An alternative explanation for the systematic height variation of normalized vertical velocity variance in the near-neutral surface layer

A systematic variation of the normalized vertical velocity, (s_w)/u_* with height above the ground was observed in the near neutral atmospheric surface layer by Högström (1990). He found that the data collapsed remarkably well when the height was normalized with a length scale proportional to the friction velocity u_*. He interpreted this result as an effect of boundary-layer-scale, 'inactive' turbulence, implying that the scale length should be equivalent to the height of the neutral boundary layer. Analysis of data from several field experiments since have given results in remarkable agreement with the data in Högström (1990). It appears, however, that the interpretation of the mechanism responsible for the variation with height of (s_w)/u_* is likely to be different from that originally proposed by Högström. Thus, there are other possible length scales than the height of the entire near-neutral boundary layer which are also proportional to u_*.

In a recent paper, Hunt and Morrison (2000) argue that the very high Reynolds number neutral boundary layer is to a large extent controlled by 'top-down' processes as opposed to what is known to be the case for moderately high Reynolds number boundary layers. This means that high velocity downdrafts or 'sweeps' play a significant role for the turbulence dynamics of the atmospheric surface layer. As the sweeps impinge on the surface, the vertical velocity component becomes blocked by the surface, and the corresponding vertical velocity variance caused by the sweeps becomes: (s_wo)²(z/L₀)^2/3. Here (s_wo)² is the vertical velocity variance in the layer just above the surface layer and L₀ the corresponding length scale. But the local shear in the surface layer also produces vertical velocity fluctuations, which means that the expression for the total normalized velocity variance becomes: (s_w)²=u_*² + (s_wo)²(z/L₀)^2/3.

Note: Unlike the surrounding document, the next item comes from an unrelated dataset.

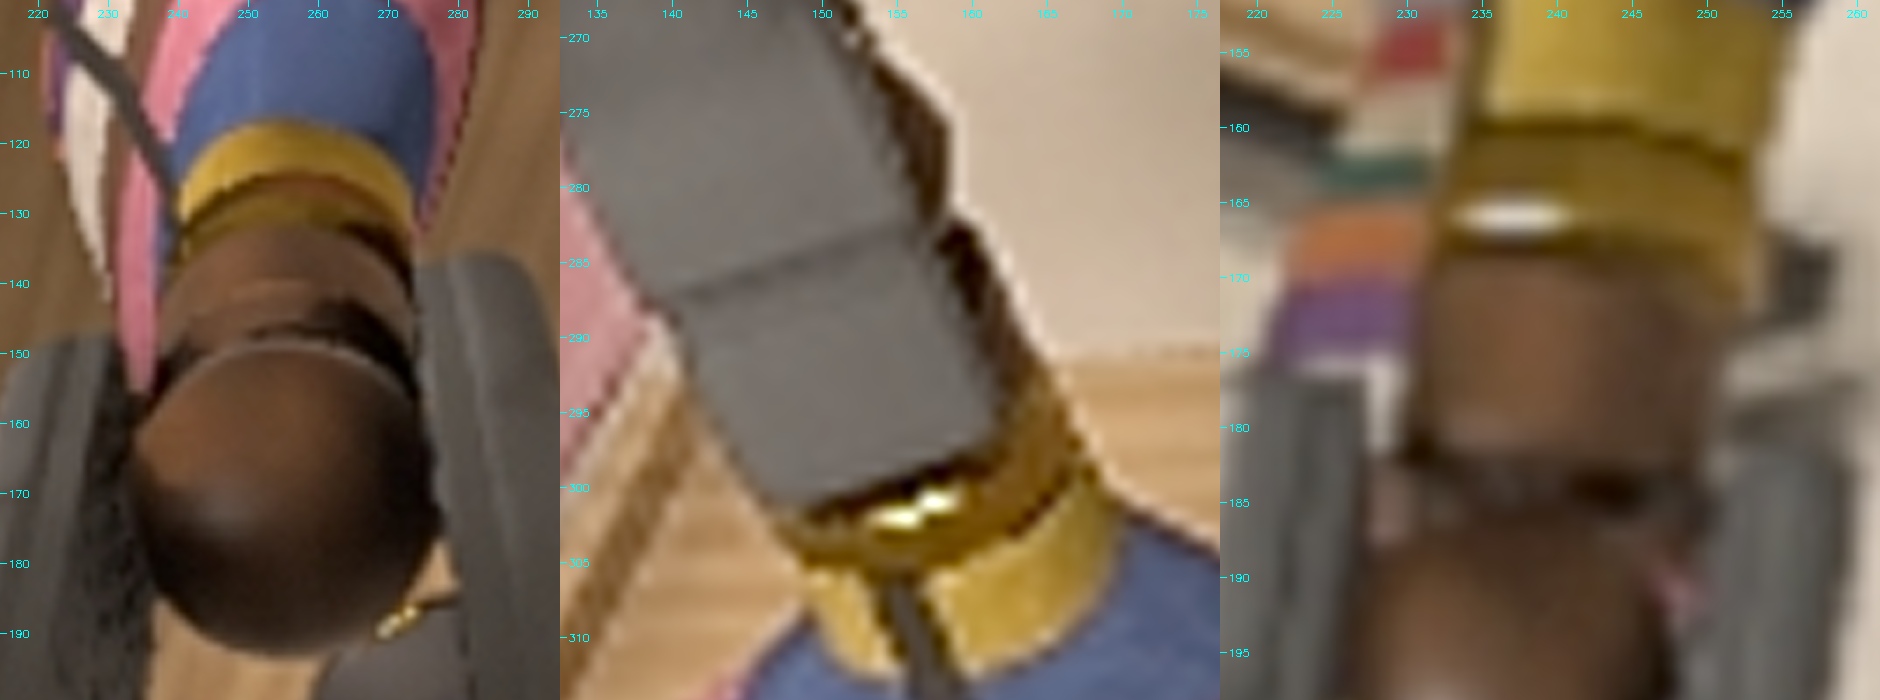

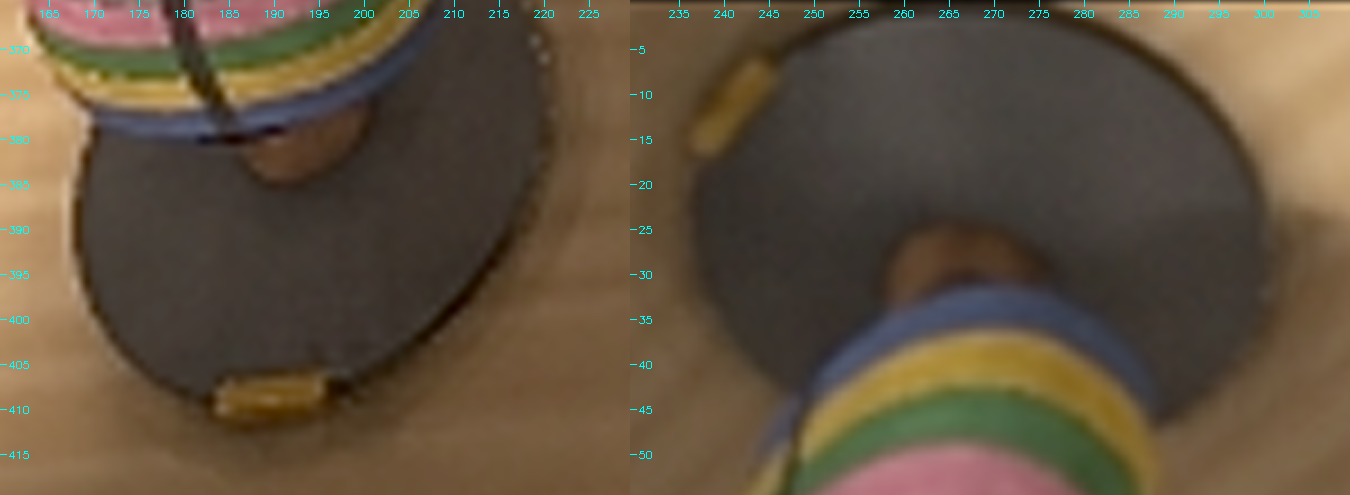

A previous experimental study by Högström and Bergström (1996) showed that during near-neutral conditions the mean duration of sweeps in the surface layer varies systematically with height but is independent of wind speed or, equivalently, friction velocity. But from this constant time scale Dt it is possible to construct a length scale, which is Au_*Dt, where A=constant. It is argued that L₀=Au_*Dt. It is shown that the experimental data support this model very well, with A and Dt taken from the paper by Högström and Bergström (1996).